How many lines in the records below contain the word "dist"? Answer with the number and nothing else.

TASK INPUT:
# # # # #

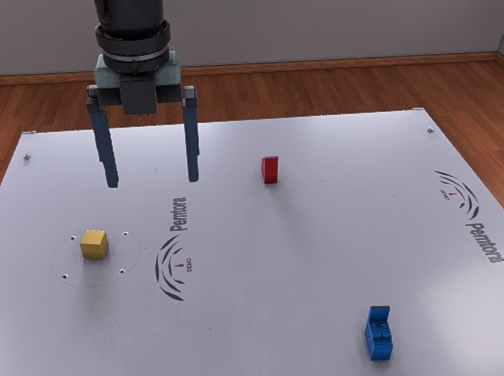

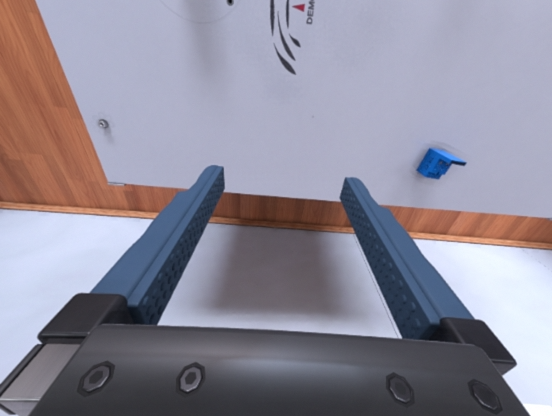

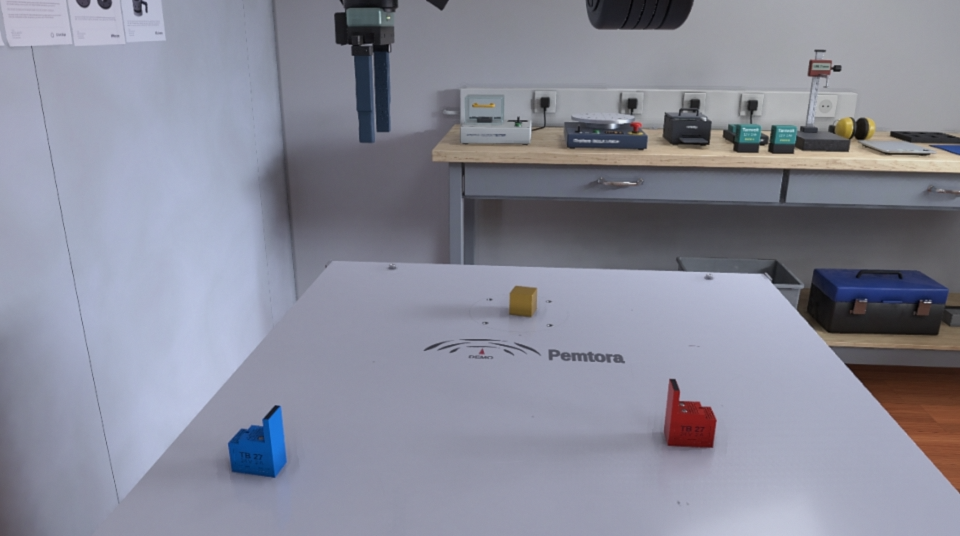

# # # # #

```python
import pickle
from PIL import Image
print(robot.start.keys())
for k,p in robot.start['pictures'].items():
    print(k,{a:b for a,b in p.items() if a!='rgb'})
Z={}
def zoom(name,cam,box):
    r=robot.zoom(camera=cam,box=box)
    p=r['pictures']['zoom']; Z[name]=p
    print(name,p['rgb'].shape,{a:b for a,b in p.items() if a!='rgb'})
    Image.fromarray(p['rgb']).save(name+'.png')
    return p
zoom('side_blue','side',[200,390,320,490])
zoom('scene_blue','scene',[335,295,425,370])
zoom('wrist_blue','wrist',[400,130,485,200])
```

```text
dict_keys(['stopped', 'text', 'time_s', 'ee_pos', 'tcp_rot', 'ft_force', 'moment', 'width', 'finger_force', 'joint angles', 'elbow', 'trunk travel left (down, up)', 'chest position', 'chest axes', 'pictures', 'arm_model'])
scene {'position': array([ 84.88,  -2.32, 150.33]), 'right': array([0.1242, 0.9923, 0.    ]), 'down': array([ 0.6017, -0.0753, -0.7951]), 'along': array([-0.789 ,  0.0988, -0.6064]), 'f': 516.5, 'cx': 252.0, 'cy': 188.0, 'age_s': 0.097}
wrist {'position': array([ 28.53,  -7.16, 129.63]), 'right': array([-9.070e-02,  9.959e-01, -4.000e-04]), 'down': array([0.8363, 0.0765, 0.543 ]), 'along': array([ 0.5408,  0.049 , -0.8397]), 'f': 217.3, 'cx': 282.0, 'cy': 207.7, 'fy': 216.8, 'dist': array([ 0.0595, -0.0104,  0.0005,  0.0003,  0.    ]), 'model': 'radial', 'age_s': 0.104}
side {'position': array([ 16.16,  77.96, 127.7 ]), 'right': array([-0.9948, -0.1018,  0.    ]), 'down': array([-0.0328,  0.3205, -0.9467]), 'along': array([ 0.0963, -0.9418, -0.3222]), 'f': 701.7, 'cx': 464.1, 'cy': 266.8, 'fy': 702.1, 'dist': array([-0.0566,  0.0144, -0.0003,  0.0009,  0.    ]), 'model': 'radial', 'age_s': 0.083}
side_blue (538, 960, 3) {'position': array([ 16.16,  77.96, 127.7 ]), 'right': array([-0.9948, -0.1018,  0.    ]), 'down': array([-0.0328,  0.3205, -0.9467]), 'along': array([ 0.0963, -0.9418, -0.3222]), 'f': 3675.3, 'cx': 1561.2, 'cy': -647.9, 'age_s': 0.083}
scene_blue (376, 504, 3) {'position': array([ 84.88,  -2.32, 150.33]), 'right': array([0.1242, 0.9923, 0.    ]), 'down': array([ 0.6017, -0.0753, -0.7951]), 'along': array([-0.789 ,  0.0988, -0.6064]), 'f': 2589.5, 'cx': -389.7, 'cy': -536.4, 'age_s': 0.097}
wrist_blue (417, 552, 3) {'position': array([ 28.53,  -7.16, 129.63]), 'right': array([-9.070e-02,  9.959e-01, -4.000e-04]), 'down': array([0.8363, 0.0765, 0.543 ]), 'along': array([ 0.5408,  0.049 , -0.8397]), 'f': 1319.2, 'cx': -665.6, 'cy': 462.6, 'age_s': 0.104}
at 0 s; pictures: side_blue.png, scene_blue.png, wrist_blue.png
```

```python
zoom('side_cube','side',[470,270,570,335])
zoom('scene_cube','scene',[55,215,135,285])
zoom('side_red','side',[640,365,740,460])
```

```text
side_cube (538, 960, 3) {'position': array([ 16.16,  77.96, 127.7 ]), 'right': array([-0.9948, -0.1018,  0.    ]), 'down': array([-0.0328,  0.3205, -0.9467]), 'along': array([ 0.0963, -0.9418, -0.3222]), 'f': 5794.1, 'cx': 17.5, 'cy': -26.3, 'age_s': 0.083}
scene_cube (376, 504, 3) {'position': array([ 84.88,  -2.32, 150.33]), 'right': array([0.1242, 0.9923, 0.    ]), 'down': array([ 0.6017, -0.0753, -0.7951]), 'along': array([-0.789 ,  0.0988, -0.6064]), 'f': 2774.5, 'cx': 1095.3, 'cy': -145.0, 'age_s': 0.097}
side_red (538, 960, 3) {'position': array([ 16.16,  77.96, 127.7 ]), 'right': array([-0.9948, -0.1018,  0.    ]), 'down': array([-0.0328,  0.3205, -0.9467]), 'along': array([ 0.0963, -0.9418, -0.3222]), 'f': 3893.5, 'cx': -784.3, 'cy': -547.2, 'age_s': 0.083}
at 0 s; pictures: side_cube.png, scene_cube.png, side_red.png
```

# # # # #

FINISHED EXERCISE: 2